A call has been made for Ministers of Agriculture in the CARICOM region to fully involve the fisherfolk community when formulating fisheries policies, management plans and legislation, as well as be cognizant that good governance comes from the public and the law.{{more}}

The request came from Mitchell Lay, Coordinator of the Regional Fisherfolk Organisation – Coordinating Unit (RFO-CU). Lay made the appeal while chairing a 3-day workshop on Regional Fisherfolk Organisation Policy Influence and Planning, which started on January 13 and ended on January 15, 2009, at the Fisheries Division Complex, Kingstown.

Lay, addressing the workshop which is being held in advance of the first meeting of the Ministerial Council of the Caribbean Regional Fisheries Mechanism (CRFM), and the recommendations his organization intend to place before the council, said the regional fisherfolk representatives attending the conference also believe that there should be common guidelines throughout the CARICOM region that would allow for the active participation of fisherfolk within the entire management structure of fisheries.

“Also, we think there should be support mechanisms established that allow for fisherfolk to develop the capacity and the skills necessary to participate,” said Lay, adding that his organization is certain that there is lack of information on what is happening across the region in terms of fisheries management plans, development plans, and collaboration from a regional level where donor agencies are concerned in major projects.

Besides the local management and governance of fisheries, the RFO will also make recommendations regarding fisheries projects and research; trade in fish and fish products; illegal, unreported and unregulated (IUU) fishing; and the Common Fisheries Policy and Regime (CFP&R).

Fisherfolk leaders from primary and national fishing industry organizations based in 11 CARICOM member states and representatives from the RFO attended the meeting.

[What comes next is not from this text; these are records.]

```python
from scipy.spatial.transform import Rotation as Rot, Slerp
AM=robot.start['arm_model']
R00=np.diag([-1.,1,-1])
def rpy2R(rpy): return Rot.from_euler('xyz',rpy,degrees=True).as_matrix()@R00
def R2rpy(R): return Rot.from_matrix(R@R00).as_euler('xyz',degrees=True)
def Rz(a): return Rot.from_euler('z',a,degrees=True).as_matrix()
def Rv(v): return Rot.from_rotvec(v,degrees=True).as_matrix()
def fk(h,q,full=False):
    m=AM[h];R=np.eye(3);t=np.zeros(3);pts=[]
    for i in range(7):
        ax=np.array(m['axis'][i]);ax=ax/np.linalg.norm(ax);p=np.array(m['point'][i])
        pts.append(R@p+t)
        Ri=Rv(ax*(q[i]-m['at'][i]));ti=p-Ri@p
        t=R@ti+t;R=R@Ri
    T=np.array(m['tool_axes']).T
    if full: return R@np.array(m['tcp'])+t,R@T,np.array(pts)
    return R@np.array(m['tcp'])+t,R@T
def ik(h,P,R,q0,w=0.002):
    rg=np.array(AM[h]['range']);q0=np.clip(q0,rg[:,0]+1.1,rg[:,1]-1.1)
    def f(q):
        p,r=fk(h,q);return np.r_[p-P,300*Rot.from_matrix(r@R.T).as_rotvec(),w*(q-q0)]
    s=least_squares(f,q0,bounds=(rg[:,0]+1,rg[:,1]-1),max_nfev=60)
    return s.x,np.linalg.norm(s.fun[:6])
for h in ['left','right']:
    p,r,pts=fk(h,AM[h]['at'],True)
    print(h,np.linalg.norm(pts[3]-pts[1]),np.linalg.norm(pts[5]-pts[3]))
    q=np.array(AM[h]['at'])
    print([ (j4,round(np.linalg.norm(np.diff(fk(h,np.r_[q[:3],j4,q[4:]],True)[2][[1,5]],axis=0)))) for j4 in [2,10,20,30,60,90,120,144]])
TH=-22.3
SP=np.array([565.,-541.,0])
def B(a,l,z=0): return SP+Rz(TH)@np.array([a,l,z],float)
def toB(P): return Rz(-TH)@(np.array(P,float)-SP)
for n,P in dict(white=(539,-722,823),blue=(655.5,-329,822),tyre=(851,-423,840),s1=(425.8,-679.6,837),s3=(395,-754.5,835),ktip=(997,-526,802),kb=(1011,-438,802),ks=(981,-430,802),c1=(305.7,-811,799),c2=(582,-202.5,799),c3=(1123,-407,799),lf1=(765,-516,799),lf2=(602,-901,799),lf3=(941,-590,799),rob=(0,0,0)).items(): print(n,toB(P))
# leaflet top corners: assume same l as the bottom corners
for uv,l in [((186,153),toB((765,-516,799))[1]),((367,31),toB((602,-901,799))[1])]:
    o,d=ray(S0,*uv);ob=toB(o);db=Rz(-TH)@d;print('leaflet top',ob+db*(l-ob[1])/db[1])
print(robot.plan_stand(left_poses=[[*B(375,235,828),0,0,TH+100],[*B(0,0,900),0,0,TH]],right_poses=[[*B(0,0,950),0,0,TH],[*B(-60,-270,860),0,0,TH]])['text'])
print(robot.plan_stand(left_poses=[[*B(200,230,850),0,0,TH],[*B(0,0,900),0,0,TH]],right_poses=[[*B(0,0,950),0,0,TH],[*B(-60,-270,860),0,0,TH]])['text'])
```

The meeting, hosted by the Government of St. Vincent and the Grenadines, was also co- sponsored by several other organizations, including the University of the West Indies and the Commonwealth Foundation.

The meeting also contributes to a two year commonwealth programme on marine fisheries management and coastal zone communities, which urged Commonwealth member states and institutions to recognise the global decline in fish stocks, and to take urgent steps to put both marine and inland fisheries on a sustainable footing. (HN)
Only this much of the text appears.